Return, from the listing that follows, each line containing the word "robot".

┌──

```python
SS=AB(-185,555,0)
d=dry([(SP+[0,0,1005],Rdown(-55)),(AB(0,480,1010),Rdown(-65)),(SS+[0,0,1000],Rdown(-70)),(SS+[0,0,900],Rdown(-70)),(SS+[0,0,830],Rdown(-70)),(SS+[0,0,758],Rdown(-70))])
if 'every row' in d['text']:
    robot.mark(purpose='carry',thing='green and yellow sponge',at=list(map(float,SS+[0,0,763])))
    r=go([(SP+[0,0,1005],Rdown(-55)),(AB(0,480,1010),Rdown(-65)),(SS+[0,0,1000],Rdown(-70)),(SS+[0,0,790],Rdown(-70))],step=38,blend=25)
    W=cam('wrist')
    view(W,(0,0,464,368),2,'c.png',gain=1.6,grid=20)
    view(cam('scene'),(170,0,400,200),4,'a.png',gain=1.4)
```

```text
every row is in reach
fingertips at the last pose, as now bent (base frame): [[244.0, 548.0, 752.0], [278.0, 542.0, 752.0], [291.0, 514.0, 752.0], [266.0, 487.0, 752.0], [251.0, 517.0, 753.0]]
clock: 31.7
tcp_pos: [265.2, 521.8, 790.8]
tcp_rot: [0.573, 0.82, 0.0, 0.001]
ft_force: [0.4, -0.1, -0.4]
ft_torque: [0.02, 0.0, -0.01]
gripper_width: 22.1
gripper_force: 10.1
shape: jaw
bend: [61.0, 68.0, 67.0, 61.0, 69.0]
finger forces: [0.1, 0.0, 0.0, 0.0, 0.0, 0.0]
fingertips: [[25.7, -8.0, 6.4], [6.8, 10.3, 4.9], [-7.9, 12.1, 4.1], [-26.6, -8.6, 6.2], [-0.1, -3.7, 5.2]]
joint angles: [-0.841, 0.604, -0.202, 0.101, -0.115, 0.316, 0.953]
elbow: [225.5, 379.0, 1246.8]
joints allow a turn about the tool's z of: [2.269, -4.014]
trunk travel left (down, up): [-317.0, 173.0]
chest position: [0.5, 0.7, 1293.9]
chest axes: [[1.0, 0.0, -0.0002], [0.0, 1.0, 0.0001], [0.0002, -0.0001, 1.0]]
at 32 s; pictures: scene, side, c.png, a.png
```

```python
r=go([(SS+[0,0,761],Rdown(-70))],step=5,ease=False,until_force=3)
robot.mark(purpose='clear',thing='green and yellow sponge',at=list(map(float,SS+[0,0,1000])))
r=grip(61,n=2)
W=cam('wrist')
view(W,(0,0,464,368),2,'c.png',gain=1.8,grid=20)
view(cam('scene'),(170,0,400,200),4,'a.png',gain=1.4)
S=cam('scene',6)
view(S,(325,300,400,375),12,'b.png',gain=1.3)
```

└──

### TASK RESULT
    robot.mark(purpose='carry',thing='green and yellow sponge',at=list(map(float,SS+[0,0,763])))
robot.mark(purpose='clear',thing='green and yellow sponge',at=list(map(float,SS+[0,0,1000])))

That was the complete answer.